Hundreds of students were captured by gunmen last Friday at a school in Katsina state.
The shocking operation instantly revived memories of the kidnapping of 276 school children in Chibok, in the northeastern state of Borno, in 2014.
“It’s a terrible political statement,” said Bulama Bukarti, a sub-Saharan Africa analyst at the Tony Blair Institute.
“It is evidence that shows that the jihadist group is now in the northwest,” hundreds of miles (kilometers) from their birthplace, he said.
The attack also served as a reminder of President Muhammadu Buhari’s promises to end Boko Haram, coinciding with a visit to his home state, Katsina.
Until now, Boko Haram and its rival, the Islamic State in the West African Province (ISWAP) group, had fought an insurgency in northeastern Nigeria and neighboring Cameroon, Chad and Niger, killing more than 36,000 people and displacing about two million.
A four-minute recording released Tuesday showed a voice resembling that of the elusive Boko Haram leader, Abubakar Shekau, who claimed the kidnapping.
“I am Abubakar Shekau and our brothers are behind the kidnapping in Katsina,” says the recording, sent to AFP through the same channel as previous messages from Boko Haram.
“We carry out Katsina’s attack so that the religion of Allah is supreme and lowers disbelief.”
Yan Saint-Pierre, an analyst at the Modern Security Consulting Group, said that with this attack Shekau wanted “to show that he was all-powerful and not just confined to his area.”
Military spokesman General John Enenche told Channels TV on Monday that 333 students were missing, but local sources told AFP that more than 500 students were captured.
The region has been attacked by armed groups, called “bandits” by the Nigerian authorities, with hundreds of assailants kidnapping both people and livestock.
But these attacks were not caused by a religious ideology and were simply to demand a ransom.
Media spotlight
Jacob Zenn, a researcher at the Washington-based Jamestown Foundation, said there was “a growing alliance between bandits from the Northwest and the jihadist group from the Northeast.”
“There are several videos posted by western Nigerian militants showing their loyalty to Shekau,” he said.
“Even Nigerian intelligence sources have been observing that there is a logistics network,” he said, adding that there were also “funding networks.”
Others saw it as an attempt to stay in the international spotlight. The 2014 Chibok kidnapping made headlines around the world: more than half of the abducted girls are still missing.
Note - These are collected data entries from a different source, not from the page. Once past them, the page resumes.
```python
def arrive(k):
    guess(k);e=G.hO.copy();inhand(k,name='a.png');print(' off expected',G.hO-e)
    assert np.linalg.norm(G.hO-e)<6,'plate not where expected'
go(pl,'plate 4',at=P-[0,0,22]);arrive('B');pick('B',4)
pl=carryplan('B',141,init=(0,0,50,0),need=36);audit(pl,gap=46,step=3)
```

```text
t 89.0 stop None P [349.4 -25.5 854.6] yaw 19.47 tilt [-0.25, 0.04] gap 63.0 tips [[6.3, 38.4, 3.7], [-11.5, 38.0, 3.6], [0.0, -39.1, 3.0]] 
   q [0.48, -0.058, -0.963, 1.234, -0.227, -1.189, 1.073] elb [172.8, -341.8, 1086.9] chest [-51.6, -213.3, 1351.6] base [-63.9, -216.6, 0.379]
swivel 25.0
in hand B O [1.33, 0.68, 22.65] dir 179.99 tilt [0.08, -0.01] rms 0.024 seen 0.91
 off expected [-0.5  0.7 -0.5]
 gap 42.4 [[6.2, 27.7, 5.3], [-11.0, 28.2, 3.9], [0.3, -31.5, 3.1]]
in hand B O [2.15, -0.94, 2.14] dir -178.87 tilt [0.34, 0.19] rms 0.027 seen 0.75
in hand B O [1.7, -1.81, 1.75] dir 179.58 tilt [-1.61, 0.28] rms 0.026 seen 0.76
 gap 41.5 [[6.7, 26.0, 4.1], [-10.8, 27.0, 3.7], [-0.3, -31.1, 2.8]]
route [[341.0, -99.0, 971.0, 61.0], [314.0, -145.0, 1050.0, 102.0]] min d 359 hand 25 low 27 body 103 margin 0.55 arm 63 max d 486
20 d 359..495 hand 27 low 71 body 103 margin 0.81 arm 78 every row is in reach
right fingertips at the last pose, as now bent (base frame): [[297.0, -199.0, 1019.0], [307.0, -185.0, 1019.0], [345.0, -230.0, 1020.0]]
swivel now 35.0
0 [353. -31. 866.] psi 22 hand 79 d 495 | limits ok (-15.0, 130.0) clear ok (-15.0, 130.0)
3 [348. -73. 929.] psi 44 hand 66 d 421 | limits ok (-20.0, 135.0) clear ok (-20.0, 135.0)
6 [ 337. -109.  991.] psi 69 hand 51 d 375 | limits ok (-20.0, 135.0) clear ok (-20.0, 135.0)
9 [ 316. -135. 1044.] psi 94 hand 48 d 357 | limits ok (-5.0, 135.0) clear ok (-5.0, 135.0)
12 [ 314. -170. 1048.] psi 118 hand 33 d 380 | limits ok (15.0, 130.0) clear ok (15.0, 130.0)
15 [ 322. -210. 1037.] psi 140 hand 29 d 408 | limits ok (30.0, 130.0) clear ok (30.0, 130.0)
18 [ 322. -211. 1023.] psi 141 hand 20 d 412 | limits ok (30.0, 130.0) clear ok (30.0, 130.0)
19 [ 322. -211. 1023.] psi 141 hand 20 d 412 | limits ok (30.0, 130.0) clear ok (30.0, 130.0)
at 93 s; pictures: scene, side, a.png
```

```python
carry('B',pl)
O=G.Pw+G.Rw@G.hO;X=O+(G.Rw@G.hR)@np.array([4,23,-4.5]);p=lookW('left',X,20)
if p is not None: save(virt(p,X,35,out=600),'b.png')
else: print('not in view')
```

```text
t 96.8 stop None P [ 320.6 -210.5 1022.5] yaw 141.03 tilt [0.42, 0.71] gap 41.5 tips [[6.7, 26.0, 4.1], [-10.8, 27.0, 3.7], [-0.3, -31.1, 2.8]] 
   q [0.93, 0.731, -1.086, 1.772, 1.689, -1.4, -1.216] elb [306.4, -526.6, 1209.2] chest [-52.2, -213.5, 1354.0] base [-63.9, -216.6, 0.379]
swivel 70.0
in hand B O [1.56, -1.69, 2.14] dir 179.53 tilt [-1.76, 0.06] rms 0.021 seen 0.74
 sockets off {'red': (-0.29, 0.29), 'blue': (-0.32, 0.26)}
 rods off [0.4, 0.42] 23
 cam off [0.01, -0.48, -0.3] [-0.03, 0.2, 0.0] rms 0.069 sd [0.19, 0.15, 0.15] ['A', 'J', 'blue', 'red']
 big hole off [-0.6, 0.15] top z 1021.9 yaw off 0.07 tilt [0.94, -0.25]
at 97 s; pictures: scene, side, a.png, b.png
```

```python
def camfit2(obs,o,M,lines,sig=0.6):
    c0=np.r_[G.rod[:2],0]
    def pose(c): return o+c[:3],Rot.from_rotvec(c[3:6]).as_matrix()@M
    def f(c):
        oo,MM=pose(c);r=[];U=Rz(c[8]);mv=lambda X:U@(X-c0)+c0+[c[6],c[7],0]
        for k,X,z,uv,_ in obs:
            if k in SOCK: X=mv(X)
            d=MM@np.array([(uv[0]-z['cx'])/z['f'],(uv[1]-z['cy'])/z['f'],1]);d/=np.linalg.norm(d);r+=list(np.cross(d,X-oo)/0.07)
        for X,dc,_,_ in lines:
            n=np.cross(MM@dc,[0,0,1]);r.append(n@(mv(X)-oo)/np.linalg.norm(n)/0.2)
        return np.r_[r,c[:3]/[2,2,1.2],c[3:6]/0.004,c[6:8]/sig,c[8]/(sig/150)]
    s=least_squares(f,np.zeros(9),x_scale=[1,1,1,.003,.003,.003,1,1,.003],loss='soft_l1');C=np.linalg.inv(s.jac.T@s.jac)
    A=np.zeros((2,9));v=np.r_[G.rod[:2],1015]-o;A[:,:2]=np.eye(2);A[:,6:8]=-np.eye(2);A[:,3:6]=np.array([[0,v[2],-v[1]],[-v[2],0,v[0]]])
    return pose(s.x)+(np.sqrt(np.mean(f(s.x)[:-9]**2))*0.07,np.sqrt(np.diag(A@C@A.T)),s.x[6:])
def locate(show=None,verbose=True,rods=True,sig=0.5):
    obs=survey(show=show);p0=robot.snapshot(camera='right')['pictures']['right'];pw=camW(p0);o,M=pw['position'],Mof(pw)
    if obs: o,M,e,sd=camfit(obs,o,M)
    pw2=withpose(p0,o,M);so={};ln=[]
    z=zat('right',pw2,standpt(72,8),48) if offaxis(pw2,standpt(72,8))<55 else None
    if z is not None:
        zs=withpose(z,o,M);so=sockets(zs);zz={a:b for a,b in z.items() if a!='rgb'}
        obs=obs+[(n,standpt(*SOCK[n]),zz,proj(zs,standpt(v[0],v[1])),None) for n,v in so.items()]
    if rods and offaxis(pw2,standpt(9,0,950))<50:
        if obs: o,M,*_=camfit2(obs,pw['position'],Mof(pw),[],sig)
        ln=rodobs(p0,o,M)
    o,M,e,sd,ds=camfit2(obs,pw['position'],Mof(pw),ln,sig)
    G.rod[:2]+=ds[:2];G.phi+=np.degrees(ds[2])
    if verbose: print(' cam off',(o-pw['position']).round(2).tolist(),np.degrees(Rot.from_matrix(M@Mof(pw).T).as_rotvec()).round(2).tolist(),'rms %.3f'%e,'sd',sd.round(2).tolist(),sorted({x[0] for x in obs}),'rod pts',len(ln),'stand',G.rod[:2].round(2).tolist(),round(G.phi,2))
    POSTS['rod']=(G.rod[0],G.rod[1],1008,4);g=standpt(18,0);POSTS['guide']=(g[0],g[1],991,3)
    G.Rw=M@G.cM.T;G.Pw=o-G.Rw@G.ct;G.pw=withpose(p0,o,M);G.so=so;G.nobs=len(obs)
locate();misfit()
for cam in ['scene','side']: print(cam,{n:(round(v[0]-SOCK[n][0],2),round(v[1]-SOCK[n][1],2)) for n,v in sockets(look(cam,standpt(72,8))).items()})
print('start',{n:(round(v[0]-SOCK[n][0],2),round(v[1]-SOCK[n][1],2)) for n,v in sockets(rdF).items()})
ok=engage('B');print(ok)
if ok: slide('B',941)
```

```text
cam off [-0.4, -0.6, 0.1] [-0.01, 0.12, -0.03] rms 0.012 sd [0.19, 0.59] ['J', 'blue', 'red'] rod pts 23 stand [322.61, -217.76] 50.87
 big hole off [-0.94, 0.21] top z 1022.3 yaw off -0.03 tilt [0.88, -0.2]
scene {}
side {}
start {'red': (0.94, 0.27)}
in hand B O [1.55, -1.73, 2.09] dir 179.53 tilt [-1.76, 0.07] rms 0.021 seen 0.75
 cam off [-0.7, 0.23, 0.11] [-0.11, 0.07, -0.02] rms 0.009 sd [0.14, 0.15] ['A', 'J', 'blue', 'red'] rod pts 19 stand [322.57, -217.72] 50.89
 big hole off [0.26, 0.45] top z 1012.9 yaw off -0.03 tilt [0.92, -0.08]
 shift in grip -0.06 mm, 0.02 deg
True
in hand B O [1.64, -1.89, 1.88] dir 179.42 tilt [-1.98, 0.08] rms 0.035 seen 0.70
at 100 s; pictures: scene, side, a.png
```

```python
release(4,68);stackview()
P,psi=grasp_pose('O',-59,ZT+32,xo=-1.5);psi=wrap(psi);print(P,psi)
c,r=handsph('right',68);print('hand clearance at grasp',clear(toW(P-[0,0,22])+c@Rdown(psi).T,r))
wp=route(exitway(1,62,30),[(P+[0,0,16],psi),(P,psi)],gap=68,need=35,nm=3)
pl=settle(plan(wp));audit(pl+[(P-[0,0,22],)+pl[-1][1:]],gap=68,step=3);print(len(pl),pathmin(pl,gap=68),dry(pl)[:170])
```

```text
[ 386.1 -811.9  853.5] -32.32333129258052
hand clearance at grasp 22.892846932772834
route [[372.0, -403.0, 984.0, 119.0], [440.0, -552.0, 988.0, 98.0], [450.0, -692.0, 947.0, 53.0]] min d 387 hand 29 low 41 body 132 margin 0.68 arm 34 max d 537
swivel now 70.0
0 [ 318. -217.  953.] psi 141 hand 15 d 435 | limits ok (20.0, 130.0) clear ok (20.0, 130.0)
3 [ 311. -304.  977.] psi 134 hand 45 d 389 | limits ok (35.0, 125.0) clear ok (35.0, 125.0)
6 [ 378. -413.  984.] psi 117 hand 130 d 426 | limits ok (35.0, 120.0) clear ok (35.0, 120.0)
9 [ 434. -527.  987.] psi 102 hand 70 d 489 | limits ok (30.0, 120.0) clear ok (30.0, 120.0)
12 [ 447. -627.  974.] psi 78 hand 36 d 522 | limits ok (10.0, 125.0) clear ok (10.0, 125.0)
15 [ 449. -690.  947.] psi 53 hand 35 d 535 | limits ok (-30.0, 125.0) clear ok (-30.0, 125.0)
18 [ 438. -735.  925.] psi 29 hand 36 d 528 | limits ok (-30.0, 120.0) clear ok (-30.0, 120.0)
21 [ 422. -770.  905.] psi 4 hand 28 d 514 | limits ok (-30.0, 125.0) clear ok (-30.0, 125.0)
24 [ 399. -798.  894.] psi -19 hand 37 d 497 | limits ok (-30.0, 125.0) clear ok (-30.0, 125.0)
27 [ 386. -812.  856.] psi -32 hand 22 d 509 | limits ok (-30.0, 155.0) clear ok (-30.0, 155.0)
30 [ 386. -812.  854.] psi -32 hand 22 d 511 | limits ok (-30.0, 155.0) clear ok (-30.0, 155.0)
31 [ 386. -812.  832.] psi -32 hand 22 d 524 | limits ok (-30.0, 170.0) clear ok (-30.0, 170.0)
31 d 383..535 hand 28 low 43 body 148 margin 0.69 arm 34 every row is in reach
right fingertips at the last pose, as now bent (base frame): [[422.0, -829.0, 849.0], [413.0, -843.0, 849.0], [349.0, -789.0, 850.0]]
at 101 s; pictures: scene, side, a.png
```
“Chibok is what catapulted Boko Haram to the international media attention,” Bukarti said.
“The moment Chibok is dead now, they want to have another incident” to stay in the spotlight, he said.
Spreading its tentacles
Security experts expressed fear that the jihadists have now spread their tentacles over a huge area, stretching from the edge of the Sahara to Lake Chad.
“The northwest is situated between the northeast, where Boko Haram operates, and the Sahel, where other jihadist groups operate,” Zenn said.
“If that section of the country falls into jihadism, that would connect the jihadism of the Lake Chad region with the Sahel.”
The attack also shows the army’s inability to confront Boko Haram.
“It is a symbol of the weakness of the state to ensure the safety of its citizens,” Saint-Pierre said.
Critics of the army had already stepped up verbal attacks on the army after Boko Haram killed at least 76 farmers earlier this month.
The failures are a great embarrassment to Buhari, a retired general and former military ruler.
The latest attack shows “how the government is overwhelmed, the military and the police are overwhelmed,” Bukarti said.